MALMO, Sweden (Reuters) -Switzerland on Saturday won Eurovision 2024 in Swedish host city Malmo, beating runner-up Croatia, after having been among bookmakers’ top-three to win the competition.

Billed as a feel-good celebration of European diversity, this year’s contest has been thrust into the political spotlight with calls for Israel to be excluded over its military campaign in Gaza, triggered by Hamas’ deadly attack on Oct. 7 in Israel.

Swiss rapper and singer Nemo, 24, won the contest with “The Code”, a drum-and-bass, opera, rap and rock song, about Nemo’s journey of self-discovery as a non-binary person.

“I want to say thank you so much, I hope this contest can live up to its promise and continue to stand for peace and dignity for every person in this world,” Nemo said, after receiving the Eurovision glass trophy on stage.

Croatia’s Baby Lasagna, real name Marko Purisic, 28, came second with “Rim Tim Tagi Dim”, a song about a young man who leaves home aspiring to become a “city boy” with better opportunities.

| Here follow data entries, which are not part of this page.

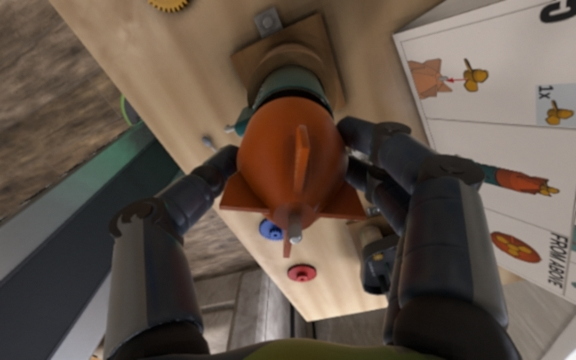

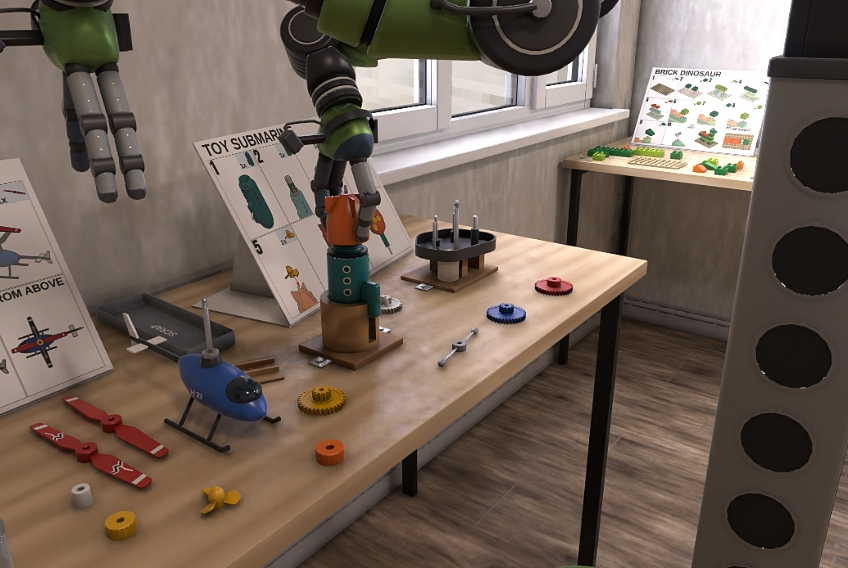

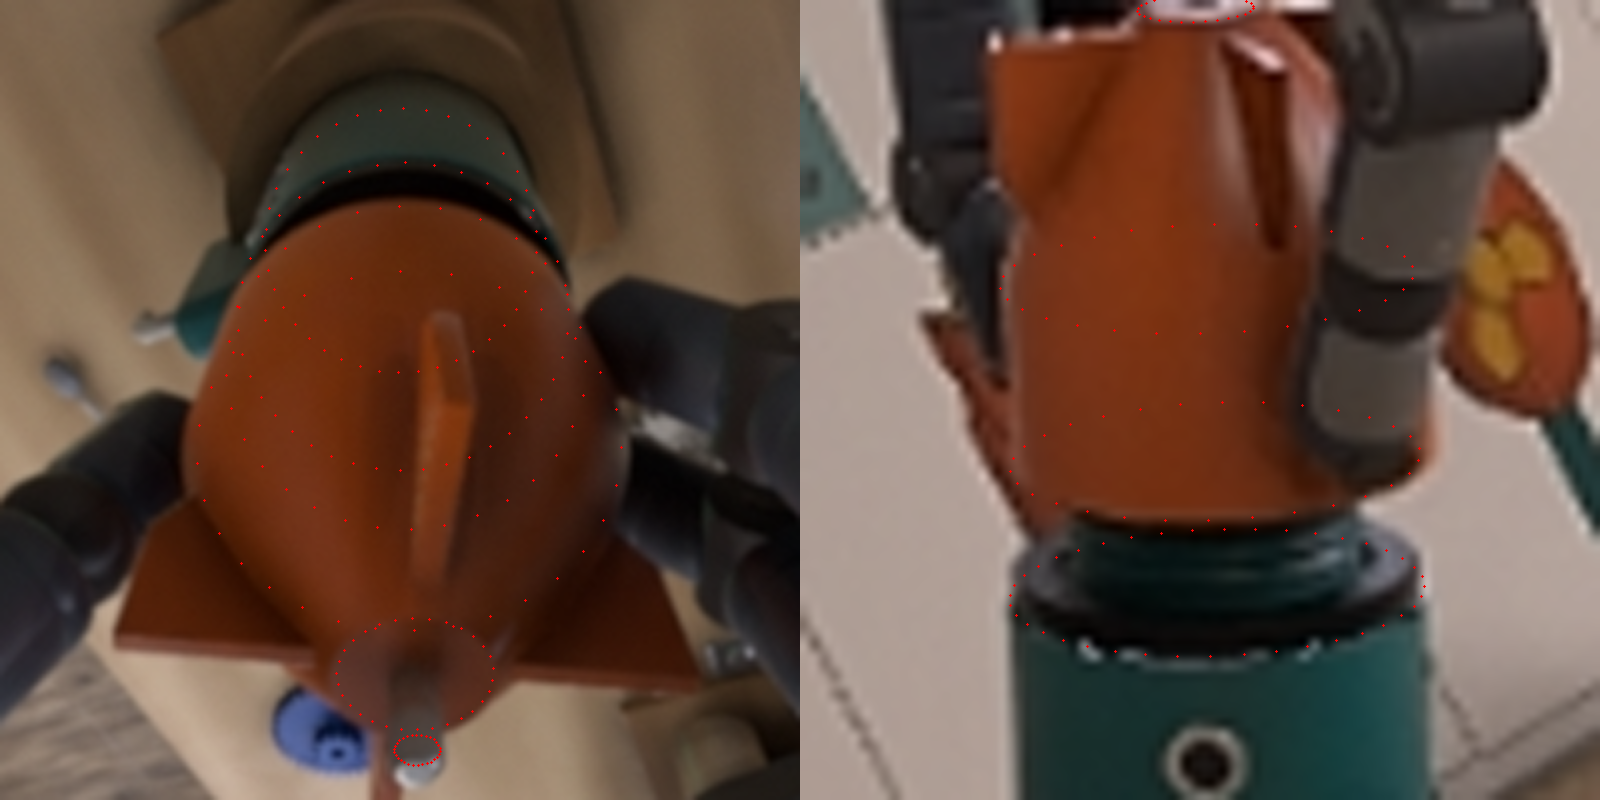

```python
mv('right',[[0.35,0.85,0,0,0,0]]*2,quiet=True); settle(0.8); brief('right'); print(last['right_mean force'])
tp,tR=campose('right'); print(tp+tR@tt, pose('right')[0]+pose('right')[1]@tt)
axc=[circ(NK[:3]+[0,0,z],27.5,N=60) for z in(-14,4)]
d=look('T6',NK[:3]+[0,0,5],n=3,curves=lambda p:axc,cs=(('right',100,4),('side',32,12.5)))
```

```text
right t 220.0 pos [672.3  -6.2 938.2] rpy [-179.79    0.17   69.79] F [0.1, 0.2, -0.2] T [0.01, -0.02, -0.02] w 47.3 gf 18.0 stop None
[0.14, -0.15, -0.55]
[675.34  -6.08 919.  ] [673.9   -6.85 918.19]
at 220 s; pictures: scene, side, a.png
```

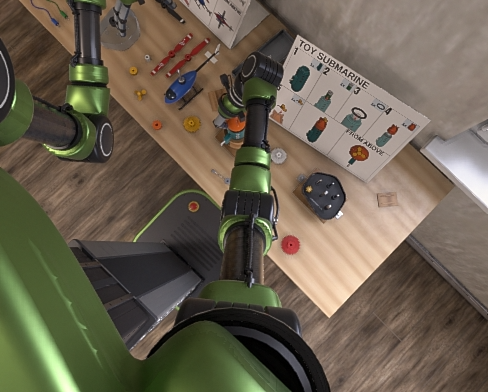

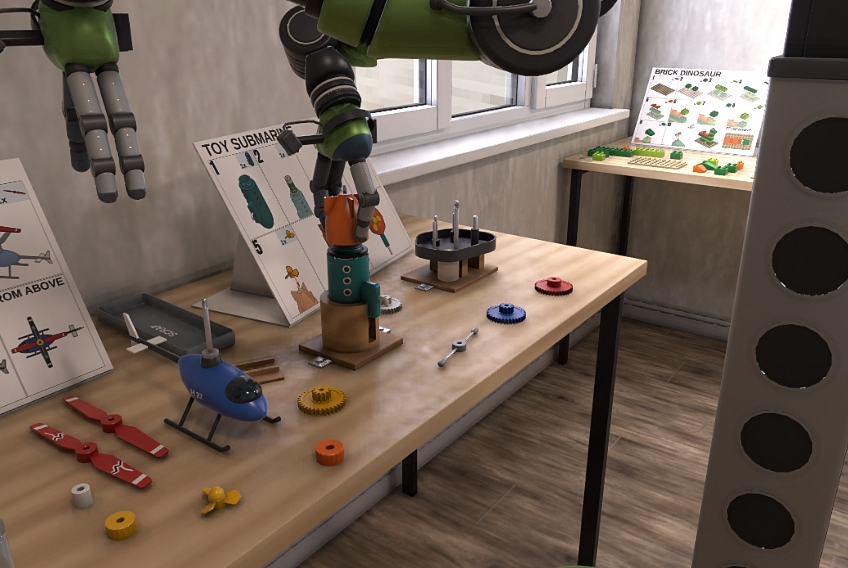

Israel’s Eden Golan, 20, finished fifth in the contest despite demonstrators’ calls for a boycott of the country.

The female solo artist on Thursday emerged as one of the leading contenders to win after qualifying for the final.

Booing was heard during Golan’s performance but also applause, a Reuters photographer in the auditorium said. The noise was partly audible in the broadcast viewed by tens of millions of people in Europe and around the world.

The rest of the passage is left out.